Fig. 18 (A) Schematic representation of COF synthesis via ionic liquids. Here, [BMIm][NTf₂] is used to link TFPM and PDA. (B) Schematic representation of COF synthesis in Deep Eutectic Solvents. Choline chloride/glycerol (1/2) is used to link different aromatic amines with TFPM or TAM.

3.3.2 Advanced acidic catalysts. While acetic acid has routinely been used in the synthesis of imine COFs, it not a very efficient catalyst for this reaction. However, Lewis acidic metal triflates proved very promising, providing highly crystalline and porous TAPB-BDA COF at room temperature in as little as 10 minutes (Fig. 19).¹⁷⁷ High polymer yields could be obtained from various metal triflates (Sc(OTf)₃, Eu(OTf)₃, In(OTf)₃, Yb(OTf)₃, Y(OTf)₃ and Zn(OTf)₂) in 5–150 min using 0.0001 eq. at room temperature.
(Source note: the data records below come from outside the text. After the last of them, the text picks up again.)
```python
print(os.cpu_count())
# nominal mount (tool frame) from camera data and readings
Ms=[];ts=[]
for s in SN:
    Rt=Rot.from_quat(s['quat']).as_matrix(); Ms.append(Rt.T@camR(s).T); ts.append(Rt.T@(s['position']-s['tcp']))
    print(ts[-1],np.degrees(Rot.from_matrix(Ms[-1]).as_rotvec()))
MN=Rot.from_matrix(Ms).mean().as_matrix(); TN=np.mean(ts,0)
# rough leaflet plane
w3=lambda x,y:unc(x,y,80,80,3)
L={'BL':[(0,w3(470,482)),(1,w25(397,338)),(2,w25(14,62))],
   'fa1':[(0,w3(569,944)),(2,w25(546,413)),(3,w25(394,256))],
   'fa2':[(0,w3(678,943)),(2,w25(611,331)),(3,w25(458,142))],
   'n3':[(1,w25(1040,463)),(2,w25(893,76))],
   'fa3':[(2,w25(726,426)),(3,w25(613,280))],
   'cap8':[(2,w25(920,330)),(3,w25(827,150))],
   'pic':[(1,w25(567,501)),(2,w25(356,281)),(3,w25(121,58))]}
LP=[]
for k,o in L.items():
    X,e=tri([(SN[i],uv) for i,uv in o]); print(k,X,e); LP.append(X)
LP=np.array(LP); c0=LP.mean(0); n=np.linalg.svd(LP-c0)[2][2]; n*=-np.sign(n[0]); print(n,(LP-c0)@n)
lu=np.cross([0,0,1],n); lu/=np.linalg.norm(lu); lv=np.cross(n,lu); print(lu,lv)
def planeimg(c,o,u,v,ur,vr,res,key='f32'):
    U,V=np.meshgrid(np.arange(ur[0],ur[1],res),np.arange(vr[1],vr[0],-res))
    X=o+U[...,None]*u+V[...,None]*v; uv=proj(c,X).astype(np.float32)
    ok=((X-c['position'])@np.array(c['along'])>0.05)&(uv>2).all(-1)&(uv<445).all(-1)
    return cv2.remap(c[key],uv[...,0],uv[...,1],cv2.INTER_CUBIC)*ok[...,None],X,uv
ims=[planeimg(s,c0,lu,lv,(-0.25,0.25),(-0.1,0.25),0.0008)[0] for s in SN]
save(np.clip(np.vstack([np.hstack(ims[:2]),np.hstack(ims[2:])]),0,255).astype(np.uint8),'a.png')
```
In contrast, no precipitation could be achieved after 14 days in equimolar amounts of acetic acid at 90 °C. Subsequent scCO₂ activation and PXRD analysis revealed a highly intense (100) peak and the appearance of higher order reflections for Sc(OTf)₃. Eu(OTf)₃, In(OTf)₃ and Yb(OTf)₃ also performed reasonably well, with an intense (100) diffraction peak, while Y(OTf)₃ and Zn(OTf)₂ provided mainly to totally amorphous materials. Most likely, this is a consequence of the smaller ionic radii of Sc ions, as has been reported earlier.¹⁷⁸ Next, loading of the catalyst was studied, leading to an optimized amount of 0.02 eq. Sharp and high intense diffraction peaks were obtained with a BET surface area of 2175 m² g⁻¹ (while classic acetic acid catalyzed synthetic protocol generally lead to surface areas below 1000 m² g⁻¹). Finally, the method was extended to two new COFs.¹⁷⁷ Since then, this method has already been extended to multiple other imine COFs,^154,179,180 with one report even achieving a one-pot cascade reaction to afford two quinoline linked COFs with high crystallinity and porosity.¹⁸¹

Fig. 19 Schematic representation of COF synthesis via metal triflate catalysis. TAPB-BDA COF is prepared in 10 minutes at room temperatures using 0.02 eq. of metal triflate. Sc(OTf)₃ performed best, followed by Eu(OTf)₃, In(OTf)₃, Yb(OTf)₃, Y(OTf)₃ and finally Zn(OTf)₂.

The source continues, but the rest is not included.